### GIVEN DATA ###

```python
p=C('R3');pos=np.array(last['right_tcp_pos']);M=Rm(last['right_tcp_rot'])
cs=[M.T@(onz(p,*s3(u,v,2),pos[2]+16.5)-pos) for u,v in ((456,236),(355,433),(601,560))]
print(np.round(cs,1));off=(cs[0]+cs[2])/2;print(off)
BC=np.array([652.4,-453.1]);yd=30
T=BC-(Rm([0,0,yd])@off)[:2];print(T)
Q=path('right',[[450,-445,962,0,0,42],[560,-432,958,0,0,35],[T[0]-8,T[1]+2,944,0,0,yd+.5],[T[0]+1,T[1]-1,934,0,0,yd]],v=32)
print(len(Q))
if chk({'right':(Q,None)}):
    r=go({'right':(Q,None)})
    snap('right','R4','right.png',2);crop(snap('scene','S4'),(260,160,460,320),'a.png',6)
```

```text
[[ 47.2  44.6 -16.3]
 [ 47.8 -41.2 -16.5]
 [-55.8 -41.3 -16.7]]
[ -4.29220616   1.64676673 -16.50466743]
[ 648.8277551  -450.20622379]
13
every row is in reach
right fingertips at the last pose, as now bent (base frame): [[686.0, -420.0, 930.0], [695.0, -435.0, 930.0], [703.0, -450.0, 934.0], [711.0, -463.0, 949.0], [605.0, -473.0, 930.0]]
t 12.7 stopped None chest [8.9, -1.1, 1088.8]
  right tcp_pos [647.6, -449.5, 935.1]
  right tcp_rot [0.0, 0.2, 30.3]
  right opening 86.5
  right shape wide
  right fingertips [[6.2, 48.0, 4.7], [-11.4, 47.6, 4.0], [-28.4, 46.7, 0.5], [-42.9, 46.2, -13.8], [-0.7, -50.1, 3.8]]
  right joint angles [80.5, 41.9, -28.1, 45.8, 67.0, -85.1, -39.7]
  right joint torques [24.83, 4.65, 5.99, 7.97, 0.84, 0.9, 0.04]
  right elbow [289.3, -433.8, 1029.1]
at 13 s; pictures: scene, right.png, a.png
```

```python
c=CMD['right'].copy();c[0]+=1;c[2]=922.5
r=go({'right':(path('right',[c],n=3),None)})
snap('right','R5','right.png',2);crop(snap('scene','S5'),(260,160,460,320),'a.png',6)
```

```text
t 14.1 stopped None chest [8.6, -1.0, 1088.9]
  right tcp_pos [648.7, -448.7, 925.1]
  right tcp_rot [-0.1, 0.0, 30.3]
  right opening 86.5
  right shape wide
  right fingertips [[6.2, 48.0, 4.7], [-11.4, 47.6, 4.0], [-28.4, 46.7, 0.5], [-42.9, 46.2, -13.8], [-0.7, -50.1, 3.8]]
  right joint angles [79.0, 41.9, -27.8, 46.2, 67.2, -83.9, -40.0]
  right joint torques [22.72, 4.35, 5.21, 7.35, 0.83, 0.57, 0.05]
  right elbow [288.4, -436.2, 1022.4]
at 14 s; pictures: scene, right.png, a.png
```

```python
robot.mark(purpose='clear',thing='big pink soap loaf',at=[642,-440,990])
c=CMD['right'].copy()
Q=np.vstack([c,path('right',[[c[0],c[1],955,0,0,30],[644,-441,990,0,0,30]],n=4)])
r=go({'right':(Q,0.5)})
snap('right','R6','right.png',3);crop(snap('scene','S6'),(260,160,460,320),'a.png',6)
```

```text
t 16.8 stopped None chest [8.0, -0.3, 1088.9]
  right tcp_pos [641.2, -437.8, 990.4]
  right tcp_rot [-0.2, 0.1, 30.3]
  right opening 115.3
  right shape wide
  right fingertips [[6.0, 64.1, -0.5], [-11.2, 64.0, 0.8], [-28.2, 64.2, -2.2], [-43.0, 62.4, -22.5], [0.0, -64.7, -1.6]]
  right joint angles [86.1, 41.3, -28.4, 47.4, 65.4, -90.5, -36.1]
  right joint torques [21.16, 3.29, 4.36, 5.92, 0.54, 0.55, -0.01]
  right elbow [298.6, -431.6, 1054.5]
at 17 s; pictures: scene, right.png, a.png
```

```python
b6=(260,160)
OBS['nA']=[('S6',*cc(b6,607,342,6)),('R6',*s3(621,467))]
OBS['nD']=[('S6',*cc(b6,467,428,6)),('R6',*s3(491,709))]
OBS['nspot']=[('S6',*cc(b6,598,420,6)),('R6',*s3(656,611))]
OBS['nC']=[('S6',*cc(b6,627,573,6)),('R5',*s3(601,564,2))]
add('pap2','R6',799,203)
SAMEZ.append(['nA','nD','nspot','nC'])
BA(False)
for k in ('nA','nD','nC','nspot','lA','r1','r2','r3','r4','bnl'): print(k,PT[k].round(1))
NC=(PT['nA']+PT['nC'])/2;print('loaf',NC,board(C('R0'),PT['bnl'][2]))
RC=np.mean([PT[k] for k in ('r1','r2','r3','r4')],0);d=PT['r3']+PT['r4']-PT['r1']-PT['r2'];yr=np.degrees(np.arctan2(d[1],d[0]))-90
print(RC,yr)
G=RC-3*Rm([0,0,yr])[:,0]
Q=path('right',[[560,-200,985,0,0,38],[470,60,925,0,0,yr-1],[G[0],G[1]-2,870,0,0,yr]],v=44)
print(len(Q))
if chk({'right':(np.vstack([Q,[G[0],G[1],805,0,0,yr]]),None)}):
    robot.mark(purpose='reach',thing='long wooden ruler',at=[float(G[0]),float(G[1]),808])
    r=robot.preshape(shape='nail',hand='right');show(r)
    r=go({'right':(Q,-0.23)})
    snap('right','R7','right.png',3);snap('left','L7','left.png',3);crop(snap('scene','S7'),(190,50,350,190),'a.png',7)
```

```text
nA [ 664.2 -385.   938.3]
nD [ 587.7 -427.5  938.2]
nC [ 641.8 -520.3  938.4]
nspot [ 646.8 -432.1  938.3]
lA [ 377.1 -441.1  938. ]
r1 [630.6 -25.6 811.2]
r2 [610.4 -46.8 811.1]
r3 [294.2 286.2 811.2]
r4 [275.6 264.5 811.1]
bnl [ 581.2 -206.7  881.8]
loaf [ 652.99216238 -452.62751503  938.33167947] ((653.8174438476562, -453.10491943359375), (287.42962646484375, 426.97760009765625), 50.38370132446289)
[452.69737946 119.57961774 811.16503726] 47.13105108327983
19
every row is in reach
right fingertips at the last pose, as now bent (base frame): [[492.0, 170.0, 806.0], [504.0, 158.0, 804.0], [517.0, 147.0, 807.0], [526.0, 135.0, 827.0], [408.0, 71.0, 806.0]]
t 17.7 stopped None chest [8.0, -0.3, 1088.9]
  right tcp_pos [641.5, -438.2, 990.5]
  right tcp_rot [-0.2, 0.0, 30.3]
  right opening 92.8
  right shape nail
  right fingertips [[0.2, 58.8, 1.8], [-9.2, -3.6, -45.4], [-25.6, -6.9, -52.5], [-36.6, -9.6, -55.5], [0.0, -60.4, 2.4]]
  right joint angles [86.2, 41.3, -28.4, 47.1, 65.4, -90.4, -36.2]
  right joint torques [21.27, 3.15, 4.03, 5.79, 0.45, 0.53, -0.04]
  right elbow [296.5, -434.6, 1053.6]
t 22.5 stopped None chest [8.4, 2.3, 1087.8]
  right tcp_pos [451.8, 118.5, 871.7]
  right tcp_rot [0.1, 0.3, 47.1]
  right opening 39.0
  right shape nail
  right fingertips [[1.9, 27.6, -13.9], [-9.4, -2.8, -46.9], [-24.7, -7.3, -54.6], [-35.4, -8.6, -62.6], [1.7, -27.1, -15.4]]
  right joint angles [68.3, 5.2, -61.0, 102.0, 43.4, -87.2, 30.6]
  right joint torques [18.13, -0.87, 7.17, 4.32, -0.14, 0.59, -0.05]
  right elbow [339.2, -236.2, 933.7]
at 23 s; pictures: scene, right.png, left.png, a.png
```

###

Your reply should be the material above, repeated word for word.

```python
p=C('R3');pos=np.array(last['right_tcp_pos']);M=Rm(last['right_tcp_rot'])
cs=[M.T@(onz(p,*s3(u,v,2),pos[2]+16.5)-pos) for u,v in ((456,236),(355,433),(601,560))]
print(np.round(cs,1));off=(cs[0]+cs[2])/2;print(off)
BC=np.array([652.4,-453.1]);yd=30
T=BC-(Rm([0,0,yd])@off)[:2];print(T)
Q=path('right',[[450,-445,962,0,0,42],[560,-432,958,0,0,35],[T[0]-8,T[1]+2,944,0,0,yd+.5],[T[0]+1,T[1]-1,934,0,0,yd]],v=32)
print(len(Q))
if chk({'right':(Q,None)}):
    r=go({'right':(Q,None)})
    snap('right','R4','right.png',2);crop(snap('scene','S4'),(260,160,460,320),'a.png',6)
```

```text
[[ 47.2  44.6 -16.3]
 [ 47.8 -41.2 -16.5]
 [-55.8 -41.3 -16.7]]
[ -4.29220616   1.64676673 -16.50466743]
[ 648.8277551  -450.20622379]
13
every row is in reach
right fingertips at the last pose, as now bent (base frame): [[686.0, -420.0, 930.0], [695.0, -435.0, 930.0], [703.0, -450.0, 934.0], [711.0, -463.0, 949.0], [605.0, -473.0, 930.0]]
t 12.7 stopped None chest [8.9, -1.1, 1088.8]
  right tcp_pos [647.6, -449.5, 935.1]
  right tcp_rot [0.0, 0.2, 30.3]
  right opening 86.5
  right shape wide
  right fingertips [[6.2, 48.0, 4.7], [-11.4, 47.6, 4.0], [-28.4, 46.7, 0.5], [-42.9, 46.2, -13.8], [-0.7, -50.1, 3.8]]
  right joint angles [80.5, 41.9, -28.1, 45.8, 67.0, -85.1, -39.7]
  right joint torques [24.83, 4.65, 5.99, 7.97, 0.84, 0.9, 0.04]
  right elbow [289.3, -433.8, 1029.1]
at 13 s; pictures: scene, right.png, a.png
```

```python
c=CMD['right'].copy();c[0]+=1;c[2]=922.5
r=go({'right':(path('right',[c],n=3),None)})
snap('right','R5','right.png',2);crop(snap('scene','S5'),(260,160,460,320),'a.png',6)
```

```text
t 14.1 stopped None chest [8.6, -1.0, 1088.9]
  right tcp_pos [648.7, -448.7, 925.1]
  right tcp_rot [-0.1, 0.0, 30.3]
  right opening 86.5
  right shape wide
  right fingertips [[6.2, 48.0, 4.7], [-11.4, 47.6, 4.0], [-28.4, 46.7, 0.5], [-42.9, 46.2, -13.8], [-0.7, -50.1, 3.8]]
  right joint angles [79.0, 41.9, -27.8, 46.2, 67.2, -83.9, -40.0]
  right joint torques [22.72, 4.35, 5.21, 7.35, 0.83, 0.57, 0.05]
  right elbow [288.4, -436.2, 1022.4]
at 14 s; pictures: scene, right.png, a.png
```

```python
robot.mark(purpose='clear',thing='big pink soap loaf',at=[642,-440,990])
c=CMD['right'].copy()
Q=np.vstack([c,path('right',[[c[0],c[1],955,0,0,30],[644,-441,990,0,0,30]],n=4)])
r=go({'right':(Q,0.5)})
snap('right','R6','right.png',3);crop(snap('scene','S6'),(260,160,460,320),'a.png',6)
```

```text
t 16.8 stopped None chest [8.0, -0.3, 1088.9]
  right tcp_pos [641.2, -437.8, 990.4]
  right tcp_rot [-0.2, 0.1, 30.3]
  right opening 115.3
  right shape wide
  right fingertips [[6.0, 64.1, -0.5], [-11.2, 64.0, 0.8], [-28.2, 64.2, -2.2], [-43.0, 62.4, -22.5], [0.0, -64.7, -1.6]]
  right joint angles [86.1, 41.3, -28.4, 47.4, 65.4, -90.5, -36.1]
  right joint torques [21.16, 3.29, 4.36, 5.92, 0.54, 0.55, -0.01]
  right elbow [298.6, -431.6, 1054.5]
at 17 s; pictures: scene, right.png, a.png
```

```python
b6=(260,160)
OBS['nA']=[('S6',*cc(b6,607,342,6)),('R6',*s3(621,467))]
OBS['nD']=[('S6',*cc(b6,467,428,6)),('R6',*s3(491,709))]
OBS['nspot']=[('S6',*cc(b6,598,420,6)),('R6',*s3(656,611))]
OBS['nC']=[('S6',*cc(b6,627,573,6)),('R5',*s3(601,564,2))]
add('pap2','R6',799,203)
SAMEZ.append(['nA','nD','nspot','nC'])
BA(False)
for k in ('nA','nD','nC','nspot','lA','r1','r2','r3','r4','bnl'): print(k,PT[k].round(1))
NC=(PT['nA']+PT['nC'])/2;print('loaf',NC,board(C('R0'),PT['bnl'][2]))
RC=np.mean([PT[k] for k in ('r1','r2','r3','r4')],0);d=PT['r3']+PT['r4']-PT['r1']-PT['r2'];yr=np.degrees(np.arctan2(d[1],d[0]))-90
print(RC,yr)
G=RC-3*Rm([0,0,yr])[:,0]
Q=path('right',[[560,-200,985,0,0,38],[470,60,925,0,0,yr-1],[G[0],G[1]-2,870,0,0,yr]],v=44)
print(len(Q))
if chk({'right':(np.vstack([Q,[G[0],G[1],805,0,0,yr]]),None)}):
    robot.mark(purpose='reach',thing='long wooden ruler',at=[float(G[0]),float(G[1]),808])
    r=robot.preshape(shape='nail',hand='right');show(r)
    r=go({'right':(Q,-0.23)})
    snap('right','R7','right.png',3);snap('left','L7','left.png',3);crop(snap('scene','S7'),(190,50,350,190),'a.png',7)
```

```text
nA [ 664.2 -385.   938.3]
nD [ 587.7 -427.5  938.2]
nC [ 641.8 -520.3  938.4]
nspot [ 646.8 -432.1  938.3]
lA [ 377.1 -441.1  938. ]
r1 [630.6 -25.6 811.2]
r2 [610.4 -46.8 811.1]
r3 [294.2 286.2 811.2]
r4 [275.6 264.5 811.1]
bnl [ 581.2 -206.7  881.8]
loaf [ 652.99216238 -452.62751503  938.33167947] ((653.8174438476562, -453.10491943359375), (287.42962646484375, 426.97760009765625), 50.38370132446289)
[452.69737946 119.57961774 811.16503726] 47.13105108327983
19
every row is in reach
right fingertips at the last pose, as now bent (base frame): [[492.0, 170.0, 806.0], [504.0, 158.0, 804.0], [517.0, 147.0, 807.0], [526.0, 135.0, 827.0], [408.0, 71.0, 806.0]]
t 17.7 stopped None chest [8.0, -0.3, 1088.9]
  right tcp_pos [641.5, -438.2, 990.5]
  right tcp_rot [-0.2, 0.0, 30.3]
  right opening 92.8
  right shape nail
  right fingertips [[0.2, 58.8, 1.8], [-9.2, -3.6, -45.4], [-25.6, -6.9, -52.5], [-36.6, -9.6, -55.5], [0.0, -60.4, 2.4]]
  right joint angles [86.2, 41.3, -28.4, 47.1, 65.4, -90.4, -36.2]
  right joint torques [21.27, 3.15, 4.03, 5.79, 0.45, 0.53, -0.04]
  right elbow [296.5, -434.6, 1053.6]
t 22.5 stopped None chest [8.4, 2.3, 1087.8]
  right tcp_pos [451.8, 118.5, 871.7]
  right tcp_rot [0.1, 0.3, 47.1]
  right opening 39.0
  right shape nail
  right fingertips [[1.9, 27.6, -13.9], [-9.4, -2.8, -46.9], [-24.7, -7.3, -54.6], [-35.4, -8.6, -62.6], [1.7, -27.1, -15.4]]
  right joint angles [68.3, 5.2, -61.0, 102.0, 43.4, -87.2, 30.6]
  right joint torques [18.13, -0.87, 7.17, 4.32, -0.14, 0.59, -0.05]
  right elbow [339.2, -236.2, 933.7]
at 23 s; pictures: scene, right.png, left.png, a.png
```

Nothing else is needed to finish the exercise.